Using inequality (10) for \(\Phi(t)\), the boundedness of the kernels, and the above-indicated properties of the function \(\Psi(t,Y,dY/dt,\varepsilon)\), from (14) we obtain the following estimates:

\[ |Y^{(0)}|\leqslant \frac{M_\Phi M_Q}{2\Delta},\qquad |Y^{(n+1)}-Y^{(n)}|\leqslant \frac{M_\Psi}{2L}\frac{(\varepsilon M_Q 2Lt)^{n+1}}{(n+1)!} \qquad (n=0,1,2,\ldots). \tag{15} \]

Exactly the same estimates are obtained for the derivatives. These inequalities are valid under the condition that none of the approximations exceeds \(H\). Below we shall define the number \(\tau_* \leqslant \tau_0\) so that for \(0 \leqslant t \leqslant \tau_*/\varepsilon\) this condition will be satisfied.

In order to estimate \(Y(t)\), represent it in the form

\[ Y(t)=Y^{(0)}+\sum_{n=0}^{\infty}\left(Y^{(n+1)}-Y^{(n)}\right). \tag{16} \]

Using inequalities (15), for \(0 \leqslant t \leqslant \tau_*/\varepsilon\) and \(|\varepsilon| \leqslant \varepsilon_0\), we obtain

\[ |Y(t)| \leqslant \frac{M_{\Phi}M_Q}{2\Delta} +\frac{M_{\Psi}}{2L}\left(e^{2M_Q L\tau}-1\right). \tag{17} \]

We now define the number \(\tau_*\). From (16) we have that \(|Y^{(n+1)}(t)|\), as well as \(|Y(t)|\), satisfies inequality (17).

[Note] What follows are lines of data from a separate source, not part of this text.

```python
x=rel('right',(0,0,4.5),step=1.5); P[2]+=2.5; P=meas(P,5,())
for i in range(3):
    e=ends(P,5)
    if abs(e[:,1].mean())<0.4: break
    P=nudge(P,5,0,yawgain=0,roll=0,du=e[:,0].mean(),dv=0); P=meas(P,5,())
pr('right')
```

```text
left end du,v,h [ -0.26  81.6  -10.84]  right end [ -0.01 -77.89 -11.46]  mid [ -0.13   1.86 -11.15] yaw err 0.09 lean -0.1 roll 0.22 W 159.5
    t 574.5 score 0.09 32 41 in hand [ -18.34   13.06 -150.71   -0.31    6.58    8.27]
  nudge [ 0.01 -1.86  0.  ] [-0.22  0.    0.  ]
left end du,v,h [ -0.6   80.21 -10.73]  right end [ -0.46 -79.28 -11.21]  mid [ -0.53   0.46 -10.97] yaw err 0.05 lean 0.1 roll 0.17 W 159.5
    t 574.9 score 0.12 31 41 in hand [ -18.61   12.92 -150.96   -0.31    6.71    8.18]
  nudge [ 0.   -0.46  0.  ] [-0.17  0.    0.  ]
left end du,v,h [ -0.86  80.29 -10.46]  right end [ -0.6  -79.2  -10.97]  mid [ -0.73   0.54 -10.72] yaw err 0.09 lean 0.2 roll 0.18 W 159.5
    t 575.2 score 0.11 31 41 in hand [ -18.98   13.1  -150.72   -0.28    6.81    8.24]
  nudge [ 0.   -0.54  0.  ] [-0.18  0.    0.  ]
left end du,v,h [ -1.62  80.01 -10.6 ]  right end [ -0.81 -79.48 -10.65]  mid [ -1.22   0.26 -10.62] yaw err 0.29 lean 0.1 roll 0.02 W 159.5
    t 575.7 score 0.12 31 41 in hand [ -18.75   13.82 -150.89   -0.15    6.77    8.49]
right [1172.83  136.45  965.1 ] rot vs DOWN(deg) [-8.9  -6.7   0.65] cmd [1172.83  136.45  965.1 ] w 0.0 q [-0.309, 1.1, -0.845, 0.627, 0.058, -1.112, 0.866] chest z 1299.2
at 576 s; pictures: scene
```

Introduce the number \(\tau_1\) by means of the equality

\[ \frac{M_{\Phi}M_Q}{2\Delta} +\frac{M_{\Psi}}{2L}\left(e^{2M_Q L\tau_1}-1\right)=H. \]

Note that \(\tau_1>0\) because the number \(H\) is greater than \(M_{\Phi}M_Q/2\Delta\). If, as the number \(\tau_*\), we choose the smaller of the numbers \(\tau_0\) and \(\tau_1\), then it is evident that \(|Y^{(n+1)}(t)|\) and \(|dY^{(n+1)}/dt|\) will not exceed \(H\) for \(0 \leqslant t \leqslant \tau_*/\varepsilon\) and \(|\varepsilon| \leqslant \varepsilon_0\). Accordingly, on this same time interval we have

\[ |Y(t)| \leqslant H,\qquad \left|\frac{dY}{dt}\right| \leqslant H. \]

These inequalities, by virtue of (11) and the boundedness of the function \(\partial y_0/\partial \tau\), which holds under the conditions of the theorem, prove the required assertion.

Received
22 II 1958

References

1. A. A. Dorodnitsyn, Uspekhi Mat. Nauk, 7, no. 6 (1952).
2. G. E. Kuzmak, Prikl. Mat. Mekh., 21, no. 2 (1957).